String v = server.arg("x");
x = v.toInt();
v = server.arg("y");
y = v.toInt();
v = server.arg("w");
w = v.toInt();
v = server.arg("h");
h = v.toInt();
// reset current draw location
cx = 0;
cy = 0;
incompleteSize = 0;
}
void rgbApi() {
HTTPUpload& upload = server.upload();
if (upload.status == UPLOAD_FILE_START) {
Serial.print("handleFileUpload Name: ");
Serial.println(upload.filename);
hasImage = true;
} else if (upload.status == UPLOAD_FILE_WRITE) {
// Problem: buf is 2048 bytes, which means it contains 682 pixels.

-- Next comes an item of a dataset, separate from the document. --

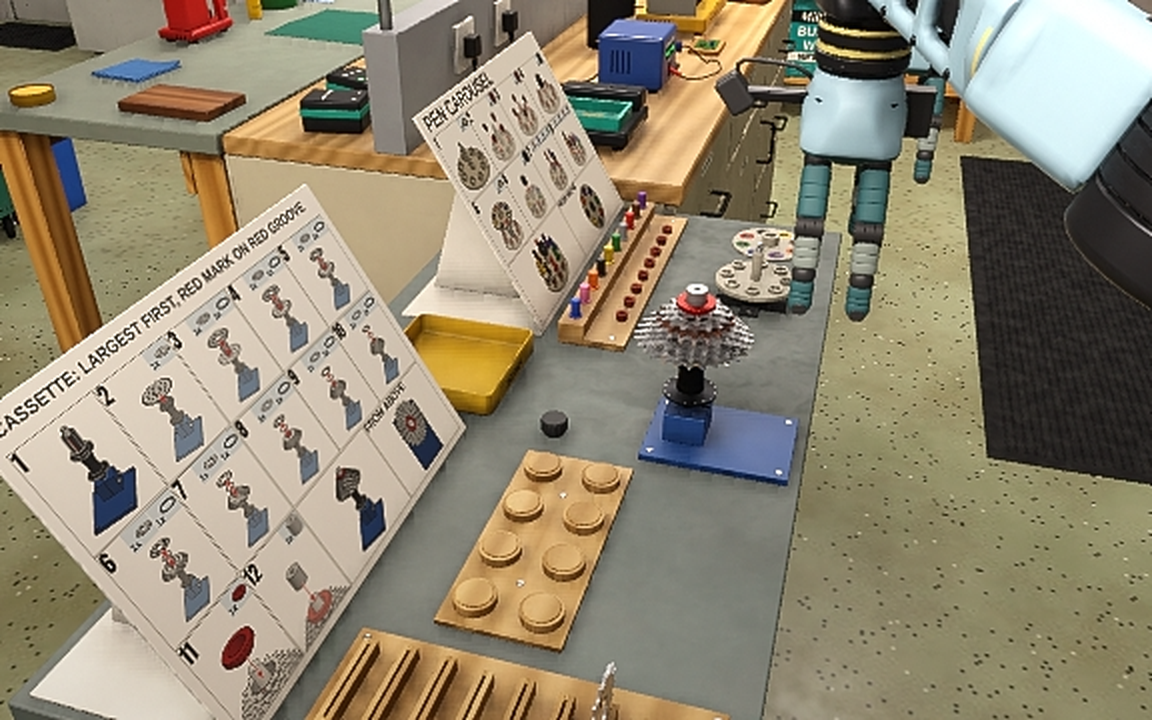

// 682*3 = 2046bytes, and the last pixel is not complete
// We need to store incomplete pixel data.
// we have an overlapping pixel
uint16_t loopStart = 0;
uint16_t loopEnd = 0;
if (incompleteSize) {
if (incompleteSize == 1) {
ucg.setColor(0, incompletePixel[0], upload.buf[0], upload.buf[1]);
loopStart = 2;
} else if (incompleteSize == 2) { // -> loop starts at 1
ucg.setColor(0, incompletePixel[0], incompletePixel[1], upload.buf[0]);
//ucg.setColor(0, 0, 0, 255);
loopStart = 1;
}
ucg.drawPixel(x + cx, y + cy);
cx++;
if (cx >= w) {
// move to next line
cx = 0;
cy++;
}
}
for (uint16_t i = loopStart; i < upload.currentSize - 3; i += 3) {
ucg.setColor(0, upload.buf[i], upload.buf[i + 1], upload.buf[i + 2]);
ucg.drawPixel(x + cx, y + cy);
cx++;
if (cx >= w) {
// move to next line
cx = 0;
cy++;
}
loopEnd = i + 3;
}
if (loopEnd < upload.currentSize ) {
// we have incomplete pixel data at the end of
// the buffer -> store it!
incompleteSize = upload.currentSize - loopEnd;
for (uint8_t i = 0; i < incompleteSize; i++) {
incompletePixel[i] = upload.buf[loopEnd + i];
}
}
} else if (upload.status == UPLOAD_FILE_END) {
Serial.print("Received Total: ");
Serial.println(upload.totalSize);
server.send(200);
} else {
server.send(500, "text/plain", "500: error");
}
}
void setupServer() {
server.on("/api/rgb", HTTP_POST, []() {
parseUploadParams();
server.send(200);
}, rgbApi);
server.begin();
}
void setup(void) {
Serial.begin(9600);
delay(1000);
setupDisplay();
WiFi.hostname("iotdisplay");
setupServer();
}
void loop(void) {
while (WiFi.status() != WL_CONNECTED) {
hasImage = false;
delay(500);
ucg.setColor(255, 255, 255);
ucg.setPrintPos(0, 1 * fontHeight);
ucg.print("Connecting...");
}
if (!hasImage) {
ucg.setColor(0, 255, 0);
ucg.setPrintPos(0, 1 * fontHeight);
ucg.print("Connected, IP address: ");
ucg.setPrintPos(0, 2 * fontHeight);
ucg.print(WiFi.localIP());
}
delay(50);
server.handleClient();
}
Live Desktop Feed
On macOs you can run the following bash script to send your current desktop to the tiny screen:
# example
bash screen-grabber.sh 192.168.178.50
screen-grabber.sh:
#!/bin/bash
SCREENHOST="$1"
while (true);
do
screencapture screen.png
convert screen.png -resize 480x300 -rotate 90 screen.rgb
curl -i -X POST -F "data=@screen.rgb" "http://$SCREENHOST/api/rgb?x=0&y=0&w=300&h=480"
done
Next Steps
Next steps would be to get a second D1mini and attach a camera to it, that sits infront of my 3D printer, so I can use this setup as a tiny mobile display to remotely monitor my prints :).